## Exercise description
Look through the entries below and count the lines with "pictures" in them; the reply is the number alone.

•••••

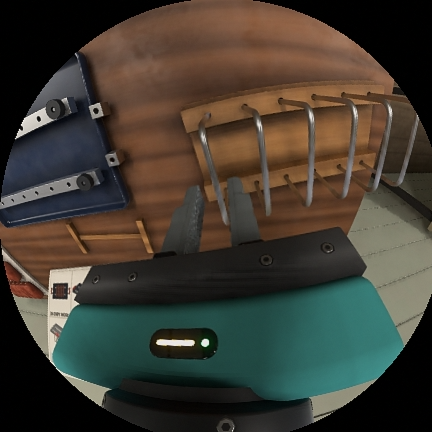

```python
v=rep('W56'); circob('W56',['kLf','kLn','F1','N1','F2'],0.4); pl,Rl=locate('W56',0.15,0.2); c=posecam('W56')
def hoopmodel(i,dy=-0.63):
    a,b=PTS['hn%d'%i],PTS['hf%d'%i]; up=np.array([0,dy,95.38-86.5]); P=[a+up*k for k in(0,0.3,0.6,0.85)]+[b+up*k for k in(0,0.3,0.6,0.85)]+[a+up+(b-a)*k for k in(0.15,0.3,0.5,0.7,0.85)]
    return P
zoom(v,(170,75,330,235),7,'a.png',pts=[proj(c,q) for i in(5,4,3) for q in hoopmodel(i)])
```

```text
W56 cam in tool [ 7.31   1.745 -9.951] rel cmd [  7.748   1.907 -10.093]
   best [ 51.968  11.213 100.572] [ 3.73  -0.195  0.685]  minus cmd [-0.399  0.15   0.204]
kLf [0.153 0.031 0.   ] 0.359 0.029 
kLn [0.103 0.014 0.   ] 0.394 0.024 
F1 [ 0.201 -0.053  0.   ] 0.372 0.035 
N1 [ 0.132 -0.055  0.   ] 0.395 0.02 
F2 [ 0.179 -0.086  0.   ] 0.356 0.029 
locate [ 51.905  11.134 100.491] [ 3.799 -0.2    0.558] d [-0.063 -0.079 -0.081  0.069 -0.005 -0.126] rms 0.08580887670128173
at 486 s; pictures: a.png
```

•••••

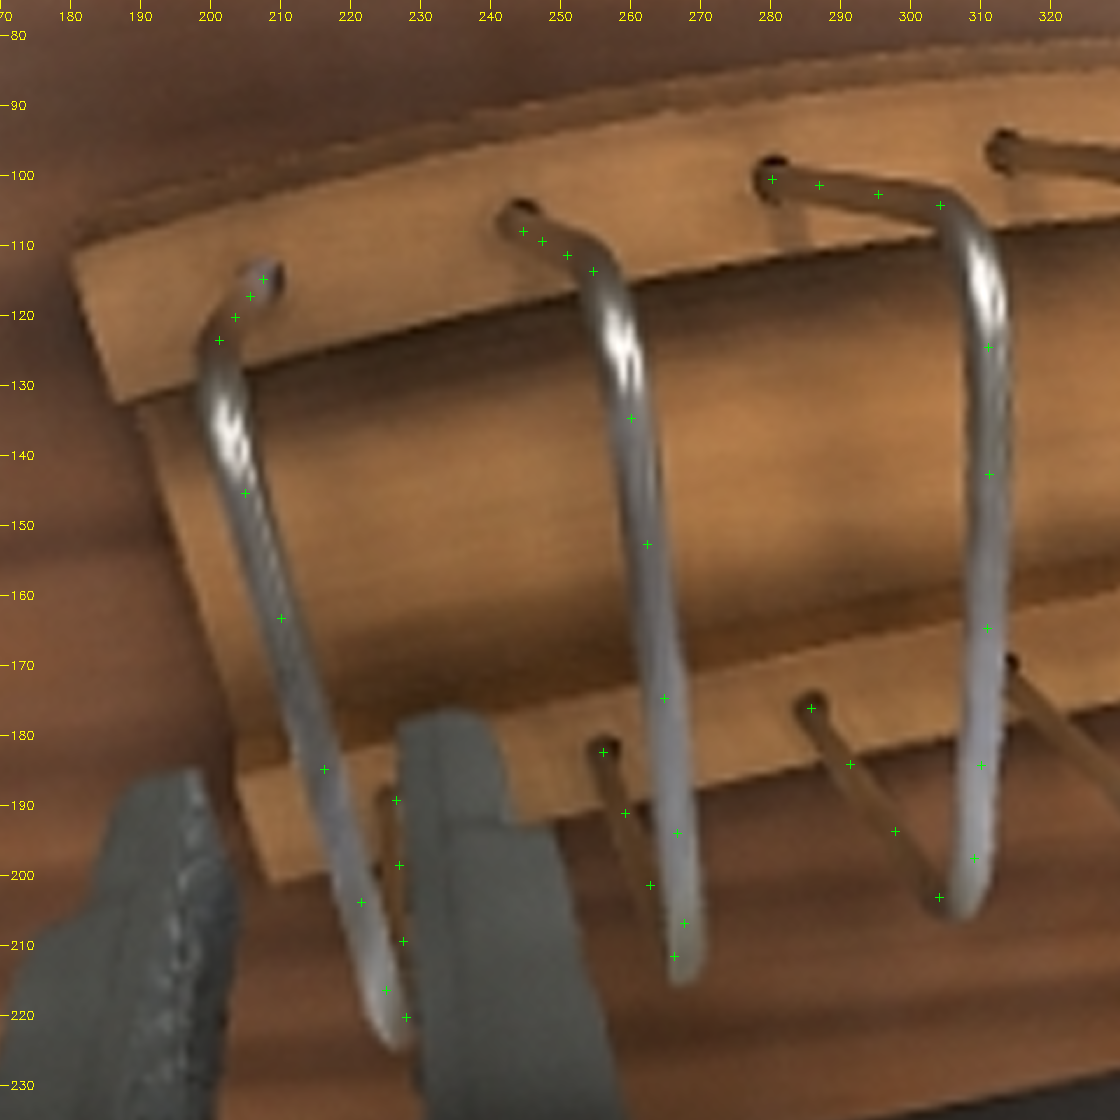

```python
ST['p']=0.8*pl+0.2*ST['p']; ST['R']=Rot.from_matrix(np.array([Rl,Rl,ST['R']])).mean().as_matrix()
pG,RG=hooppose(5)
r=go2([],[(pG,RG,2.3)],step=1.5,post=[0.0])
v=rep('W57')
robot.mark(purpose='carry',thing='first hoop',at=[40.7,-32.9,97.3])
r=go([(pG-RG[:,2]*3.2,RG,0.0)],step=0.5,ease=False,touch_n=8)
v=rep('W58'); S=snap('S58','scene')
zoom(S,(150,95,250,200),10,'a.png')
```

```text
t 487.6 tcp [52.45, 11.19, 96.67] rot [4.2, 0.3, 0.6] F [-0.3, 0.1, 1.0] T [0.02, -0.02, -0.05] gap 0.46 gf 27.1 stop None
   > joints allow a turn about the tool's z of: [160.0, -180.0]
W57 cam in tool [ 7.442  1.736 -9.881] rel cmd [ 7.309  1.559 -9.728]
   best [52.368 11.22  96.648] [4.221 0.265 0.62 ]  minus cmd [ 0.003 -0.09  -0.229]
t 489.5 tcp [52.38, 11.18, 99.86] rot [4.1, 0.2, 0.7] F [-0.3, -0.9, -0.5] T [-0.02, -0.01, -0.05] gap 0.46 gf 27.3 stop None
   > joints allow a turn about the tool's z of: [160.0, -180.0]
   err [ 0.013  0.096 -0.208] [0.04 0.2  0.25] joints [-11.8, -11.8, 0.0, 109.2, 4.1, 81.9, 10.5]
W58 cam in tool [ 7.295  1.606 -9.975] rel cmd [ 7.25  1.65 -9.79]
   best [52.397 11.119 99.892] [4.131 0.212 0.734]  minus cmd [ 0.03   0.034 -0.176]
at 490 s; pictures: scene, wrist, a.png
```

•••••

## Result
2